Byłeś kiedykolwiek świadkiem występu jakiegoś naprawdę niezwykłego artysty, który robił coś wydającego Ci się całkowicie niesamowitym?
Zastanawiałeś się potem czasem, jak on się takim stał? Z całą pewnością z tym talentem się nie urodził, tylko go rozwinął własnymi ćwiczeniami.
Ty też posiadasz dokładnie te same podstawowe psychiczne i fizyczne zdolności, jakie ma taki artysta. A jednak z dwóch ludzi, z których każdy posiada te same naturalne zdolności i identyczne wykształcenie, jedna osiągnie rzeczy wielkie, druga zaś pozostanie przeciętniakiem.

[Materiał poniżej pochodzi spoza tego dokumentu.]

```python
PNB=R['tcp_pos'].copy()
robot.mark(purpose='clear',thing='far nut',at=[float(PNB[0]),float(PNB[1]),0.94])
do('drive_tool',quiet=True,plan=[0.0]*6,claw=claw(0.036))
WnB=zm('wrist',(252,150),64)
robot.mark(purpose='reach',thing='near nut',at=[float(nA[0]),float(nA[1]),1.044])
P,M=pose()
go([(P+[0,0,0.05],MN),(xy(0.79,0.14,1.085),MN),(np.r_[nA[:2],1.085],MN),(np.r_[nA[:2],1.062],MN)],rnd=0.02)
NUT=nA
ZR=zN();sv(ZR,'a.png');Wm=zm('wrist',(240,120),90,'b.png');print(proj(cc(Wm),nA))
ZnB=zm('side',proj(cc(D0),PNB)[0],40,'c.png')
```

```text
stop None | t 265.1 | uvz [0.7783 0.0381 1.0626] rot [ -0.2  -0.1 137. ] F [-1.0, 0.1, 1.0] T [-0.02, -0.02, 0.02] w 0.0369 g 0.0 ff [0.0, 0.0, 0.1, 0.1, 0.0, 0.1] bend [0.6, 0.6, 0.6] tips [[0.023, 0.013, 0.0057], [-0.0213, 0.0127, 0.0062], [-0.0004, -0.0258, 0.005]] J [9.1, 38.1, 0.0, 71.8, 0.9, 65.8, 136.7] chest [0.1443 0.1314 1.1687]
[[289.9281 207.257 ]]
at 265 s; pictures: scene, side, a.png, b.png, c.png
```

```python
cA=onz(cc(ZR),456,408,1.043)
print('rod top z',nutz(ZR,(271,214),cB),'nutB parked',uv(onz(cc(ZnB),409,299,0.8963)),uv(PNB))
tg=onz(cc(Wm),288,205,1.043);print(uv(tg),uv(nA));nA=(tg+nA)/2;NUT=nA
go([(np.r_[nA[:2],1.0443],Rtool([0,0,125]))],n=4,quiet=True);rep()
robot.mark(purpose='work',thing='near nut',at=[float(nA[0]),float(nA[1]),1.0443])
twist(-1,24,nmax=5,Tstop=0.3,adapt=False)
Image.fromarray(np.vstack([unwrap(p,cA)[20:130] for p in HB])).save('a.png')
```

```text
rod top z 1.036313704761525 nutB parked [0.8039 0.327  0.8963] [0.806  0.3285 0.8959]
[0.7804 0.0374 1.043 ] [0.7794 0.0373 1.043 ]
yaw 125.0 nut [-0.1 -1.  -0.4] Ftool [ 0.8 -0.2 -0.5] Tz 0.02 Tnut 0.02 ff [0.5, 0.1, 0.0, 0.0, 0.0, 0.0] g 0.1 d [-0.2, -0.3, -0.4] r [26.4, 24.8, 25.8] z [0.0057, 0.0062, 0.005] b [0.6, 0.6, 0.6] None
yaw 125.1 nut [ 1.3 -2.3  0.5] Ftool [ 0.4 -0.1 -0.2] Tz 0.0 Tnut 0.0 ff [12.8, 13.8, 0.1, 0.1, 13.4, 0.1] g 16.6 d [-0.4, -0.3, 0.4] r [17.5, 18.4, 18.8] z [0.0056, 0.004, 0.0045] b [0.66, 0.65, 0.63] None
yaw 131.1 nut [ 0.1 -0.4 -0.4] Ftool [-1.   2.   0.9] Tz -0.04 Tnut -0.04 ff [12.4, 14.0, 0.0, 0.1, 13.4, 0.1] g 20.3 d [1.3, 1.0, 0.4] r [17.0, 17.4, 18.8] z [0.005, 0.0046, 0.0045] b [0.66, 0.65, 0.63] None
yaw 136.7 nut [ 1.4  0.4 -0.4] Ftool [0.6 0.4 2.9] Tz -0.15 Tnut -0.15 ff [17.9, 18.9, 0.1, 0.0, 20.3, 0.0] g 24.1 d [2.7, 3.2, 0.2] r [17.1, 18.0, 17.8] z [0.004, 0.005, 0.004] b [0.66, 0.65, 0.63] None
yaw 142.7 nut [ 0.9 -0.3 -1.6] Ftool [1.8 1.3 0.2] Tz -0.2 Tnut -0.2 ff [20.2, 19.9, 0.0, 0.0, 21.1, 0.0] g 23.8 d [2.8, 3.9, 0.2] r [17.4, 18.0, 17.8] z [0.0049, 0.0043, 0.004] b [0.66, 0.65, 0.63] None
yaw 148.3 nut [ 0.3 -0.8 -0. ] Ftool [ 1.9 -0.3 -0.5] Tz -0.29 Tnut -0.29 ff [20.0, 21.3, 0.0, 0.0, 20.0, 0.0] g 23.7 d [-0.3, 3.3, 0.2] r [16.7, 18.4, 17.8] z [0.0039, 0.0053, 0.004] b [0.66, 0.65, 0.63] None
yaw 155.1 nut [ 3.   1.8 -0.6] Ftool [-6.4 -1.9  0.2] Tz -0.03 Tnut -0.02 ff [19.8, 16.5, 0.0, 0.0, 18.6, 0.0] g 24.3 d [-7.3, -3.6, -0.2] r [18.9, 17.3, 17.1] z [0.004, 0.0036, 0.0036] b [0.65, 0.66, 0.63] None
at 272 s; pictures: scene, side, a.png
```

Wiele istnieje w historii przykładów tych, którzy osiągnęli mistrzostwo i naprawdę potrafili używać swych mózgów. Niektórzy mechanicy stają się Thomasem Edisonem czy Henrym Fordem, podczas gdy inni do śmierci pozostają tylko "ubabranymi w oleju kocmołuchami".
Te ogromne różnice w powodzeniu różnych ludzi wynikają z faktu, że niektórzy dostrzegają i robią właściwe rzeczy we właściwym czasie... Podczas gdy inni nie.
Jednak ten jeden na tysiąc, który prawidłowo postrzega okoliczności i zdecydowanie działa w precyzyjnie wybranej chwili, nie bierze się tak po prostu przypadkiem i znikąd. Widzi i działa odważnie i prawidłowo, ponieważ jego umysł został wcześniej wyćwiczony tak, by skutecznie reagować we wszelkich okolicznościach.
Ten człowiek przeszedł pewien psychiczny trening, który dał komórkom jego mózgu zdolność do wykonywania naprawdę efektywnej pracy... Tyle że uczynił to nieświadomie.
Po prostu nie zdawał sobie sprawy z tego, że ćwiczy i rozwija swój umysł, by był do pewnych ważnych zadań przygotowany.
Ktoś kiedyś słusznie powiedział, że „wkładając kij w mrowisko można oczekiwać tylko jednej reakcji”.
To prawda. Kij w mrowisku to bodziec dla mrówek by skupiły się na tym, co im przeszkadza w normalnym żywocie. A co dla nas jest bodźcem do działania? Muzyka? Film? A może my sami?
To okropna szkoda dla nas samych, gdy mówimy „brak mi motywacji”. Motywacja jest w każdym z nas, czy to w postaci kreatywności, czy determinacji, a może zwykłego uporu. Kichnięcie, jako odruch nie wymaga uprzedniego zmotywowania się do działania. Przychodzi po prostu moment i aaaaaapsik! Wypuszczamy powietrze z płuc z prędkością nawet 160km na godzinę. Wyobraź sobie, ile energii potrzeba by z naszych ust zrobić tak efektywny miotacz powietrza :-]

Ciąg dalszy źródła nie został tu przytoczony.